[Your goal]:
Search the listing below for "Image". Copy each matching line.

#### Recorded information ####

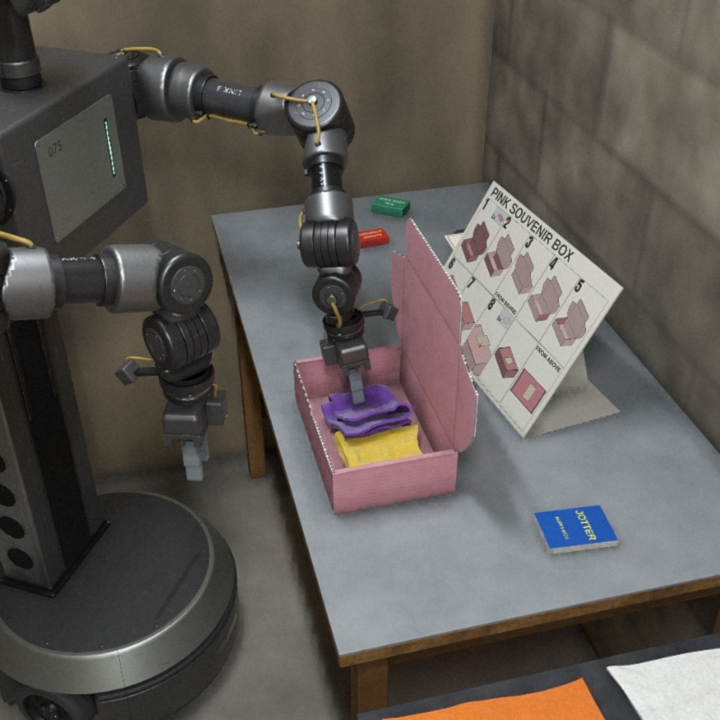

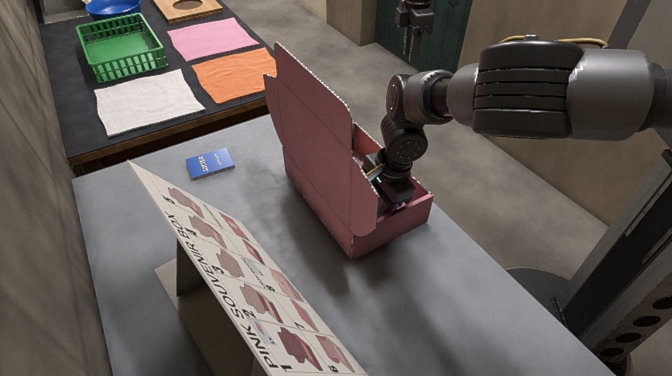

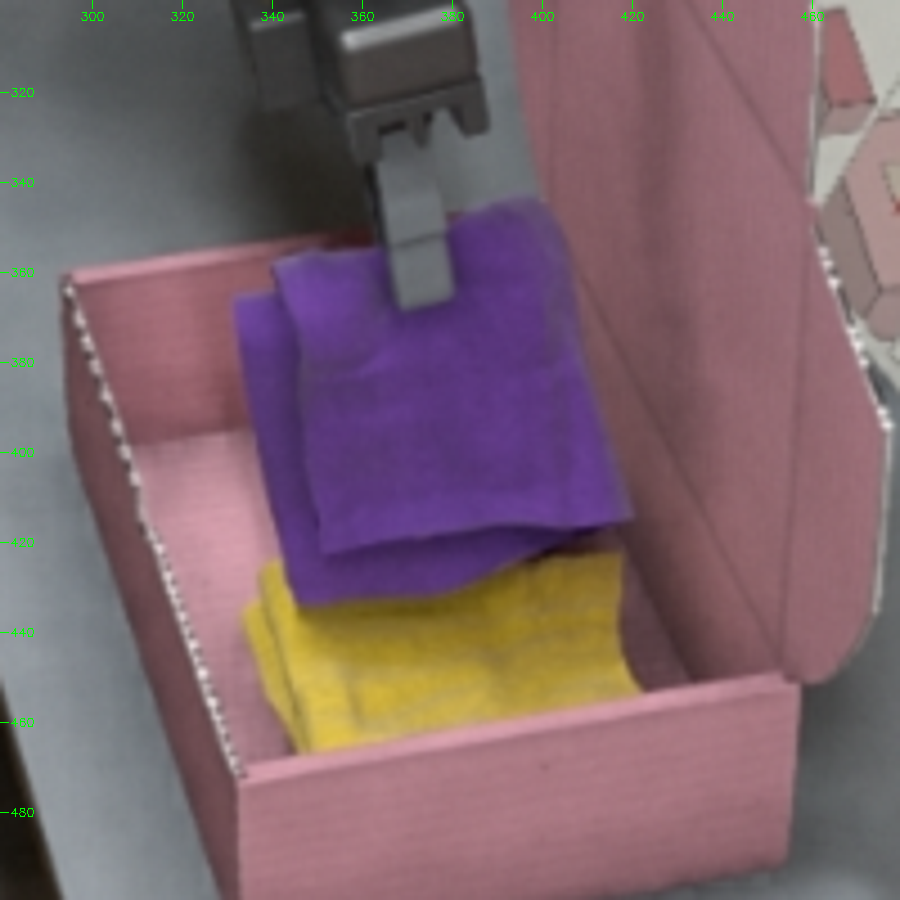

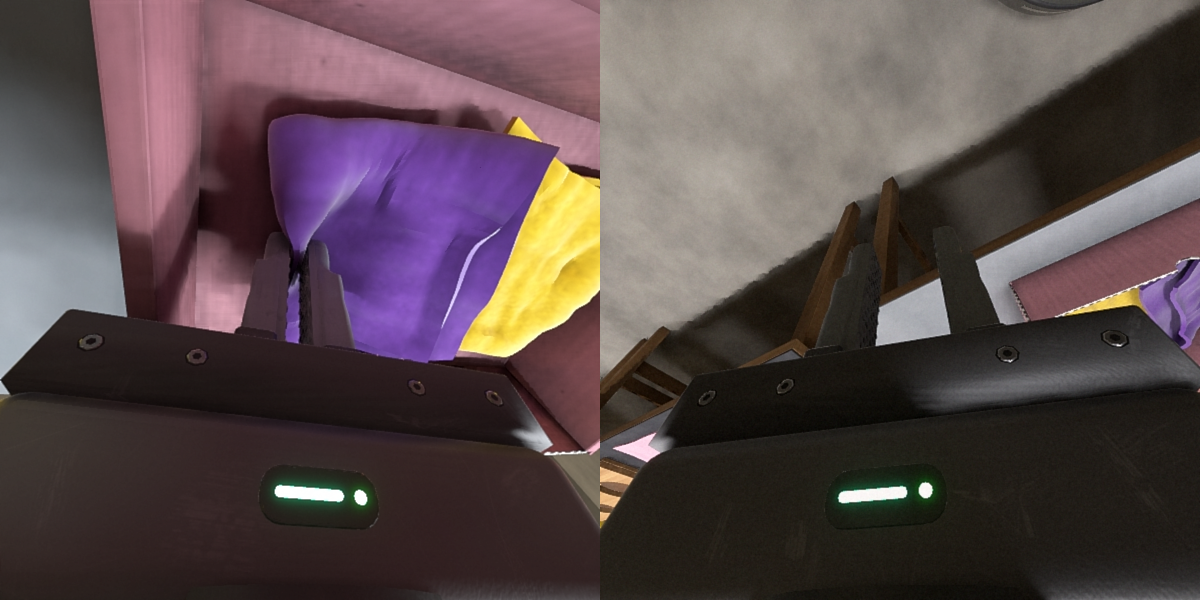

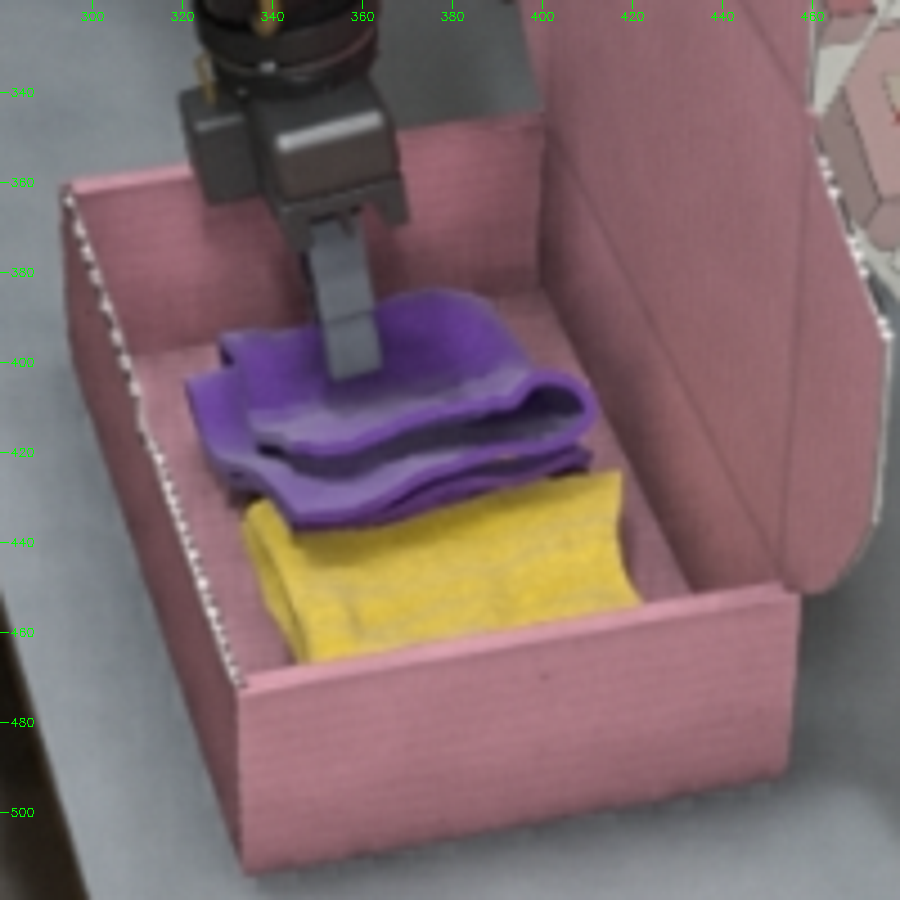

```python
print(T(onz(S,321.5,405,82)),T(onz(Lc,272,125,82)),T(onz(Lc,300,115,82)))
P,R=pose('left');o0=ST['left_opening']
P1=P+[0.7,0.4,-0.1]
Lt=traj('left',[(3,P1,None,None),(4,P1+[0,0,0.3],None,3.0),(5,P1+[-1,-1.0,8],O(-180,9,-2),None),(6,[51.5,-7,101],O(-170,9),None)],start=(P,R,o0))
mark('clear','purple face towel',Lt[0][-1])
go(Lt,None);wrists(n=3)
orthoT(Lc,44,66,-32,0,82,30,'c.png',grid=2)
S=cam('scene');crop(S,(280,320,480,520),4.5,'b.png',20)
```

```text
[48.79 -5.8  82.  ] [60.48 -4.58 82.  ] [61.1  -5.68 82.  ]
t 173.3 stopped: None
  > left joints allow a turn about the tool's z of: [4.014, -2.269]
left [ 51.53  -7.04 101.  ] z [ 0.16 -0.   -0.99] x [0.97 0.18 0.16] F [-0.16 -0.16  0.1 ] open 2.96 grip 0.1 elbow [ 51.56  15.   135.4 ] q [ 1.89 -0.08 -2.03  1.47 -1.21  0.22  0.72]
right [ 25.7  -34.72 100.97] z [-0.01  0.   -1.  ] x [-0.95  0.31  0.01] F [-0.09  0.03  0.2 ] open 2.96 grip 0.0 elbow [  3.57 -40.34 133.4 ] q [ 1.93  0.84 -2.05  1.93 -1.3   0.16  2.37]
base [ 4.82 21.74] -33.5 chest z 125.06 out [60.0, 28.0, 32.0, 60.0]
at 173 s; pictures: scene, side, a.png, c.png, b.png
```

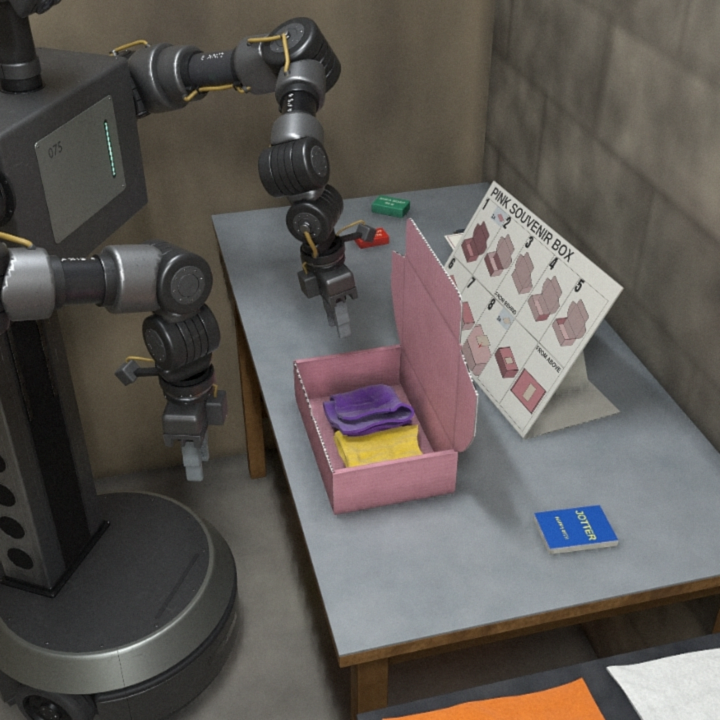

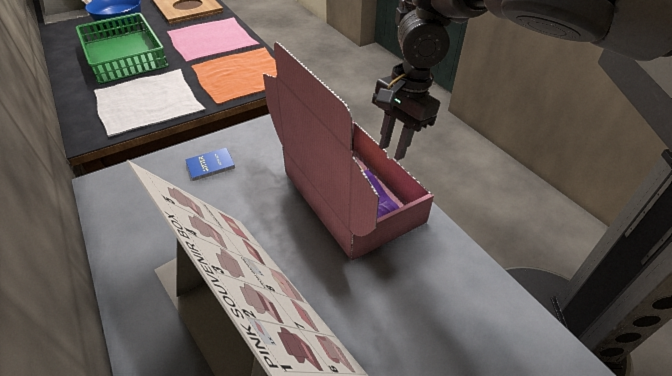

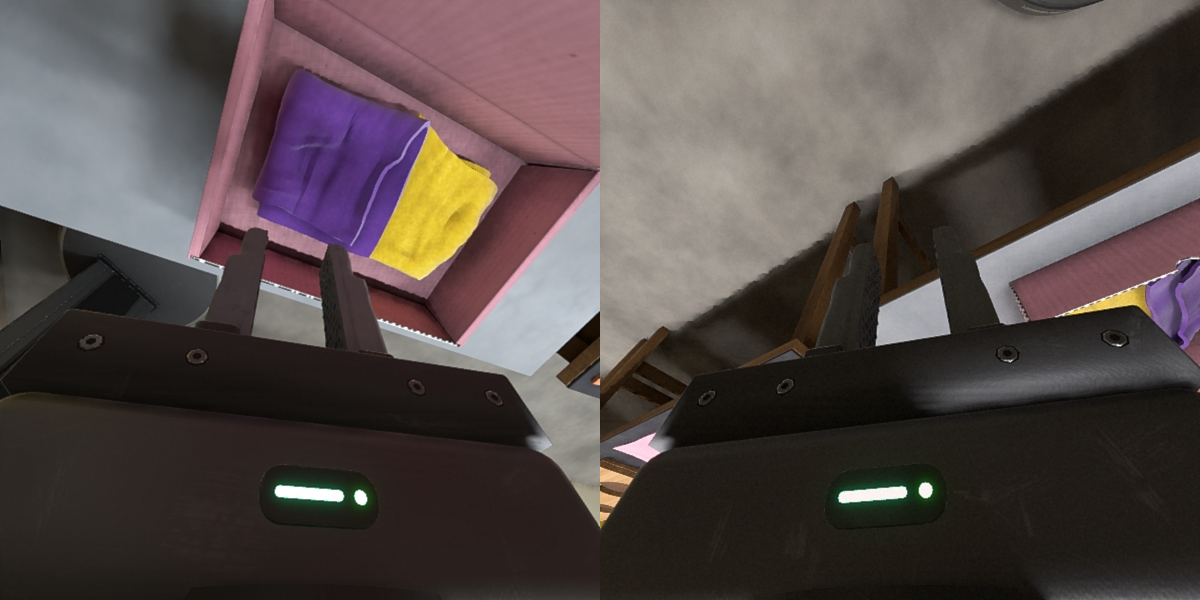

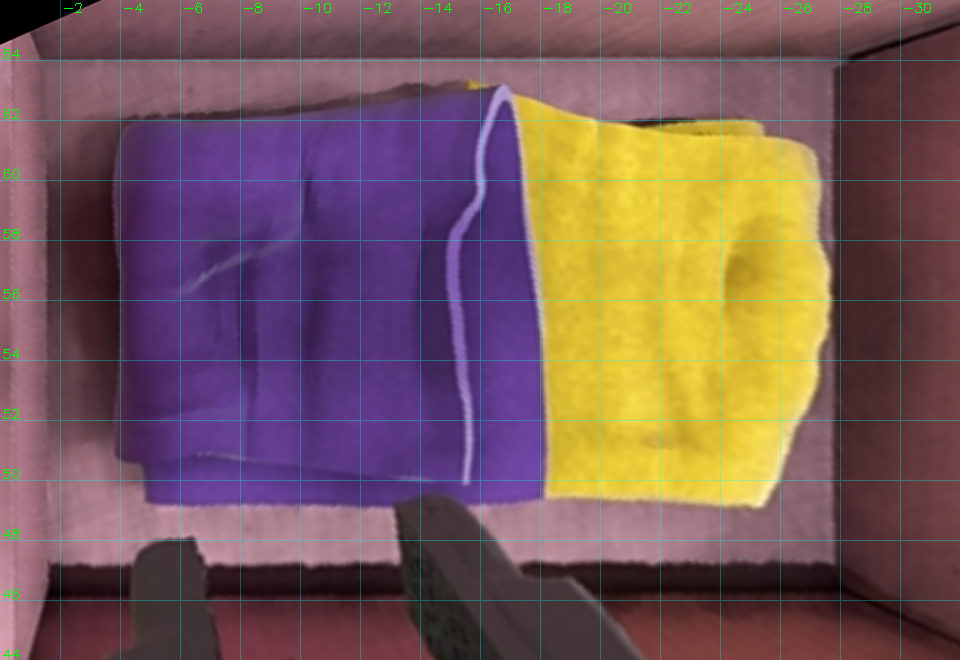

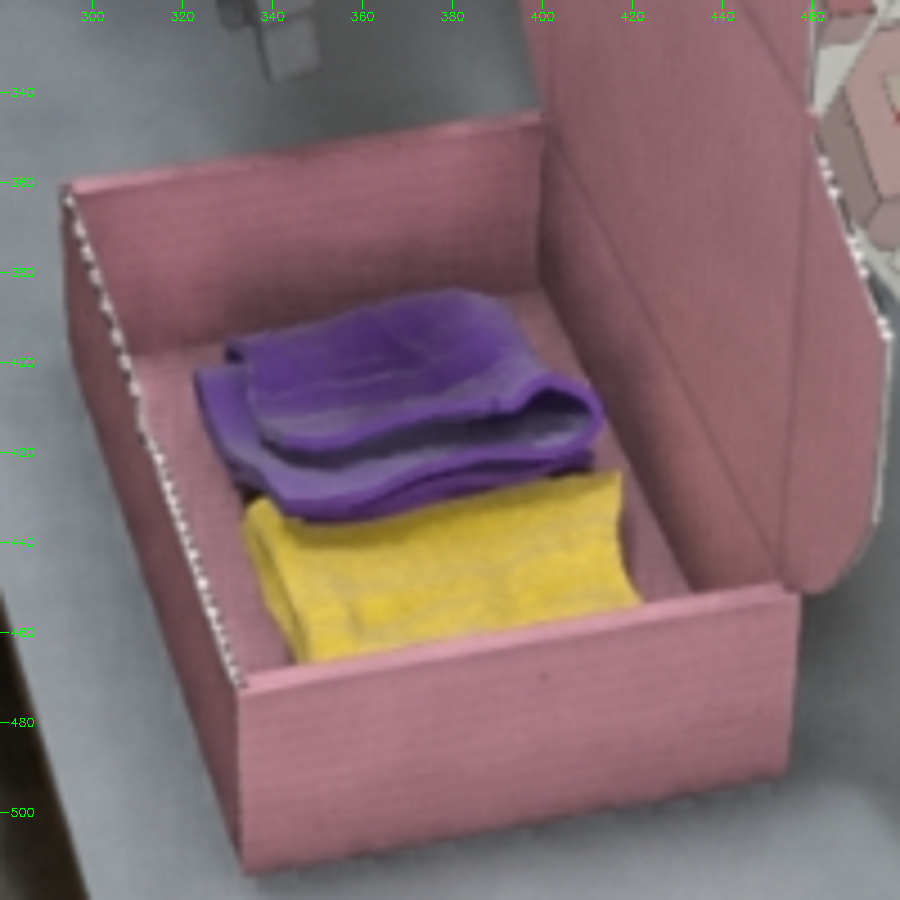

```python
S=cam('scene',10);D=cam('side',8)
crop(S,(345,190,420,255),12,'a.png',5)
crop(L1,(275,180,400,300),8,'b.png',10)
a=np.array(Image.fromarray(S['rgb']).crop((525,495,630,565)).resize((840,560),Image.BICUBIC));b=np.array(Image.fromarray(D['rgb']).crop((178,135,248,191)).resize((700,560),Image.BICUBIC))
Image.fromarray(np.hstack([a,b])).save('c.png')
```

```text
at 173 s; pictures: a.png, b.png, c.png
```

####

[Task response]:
a=np.array(Image.fromarray(S['rgb']).crop((525,495,630,565)).resize((840,560),Image.BICUBIC));b=np.array(Image.fromarray(D['rgb']).crop((178,135,248,191)).resize((700,560),Image.BICUBIC))
Image.fromarray(np.hstack([a,b])).save('c.png')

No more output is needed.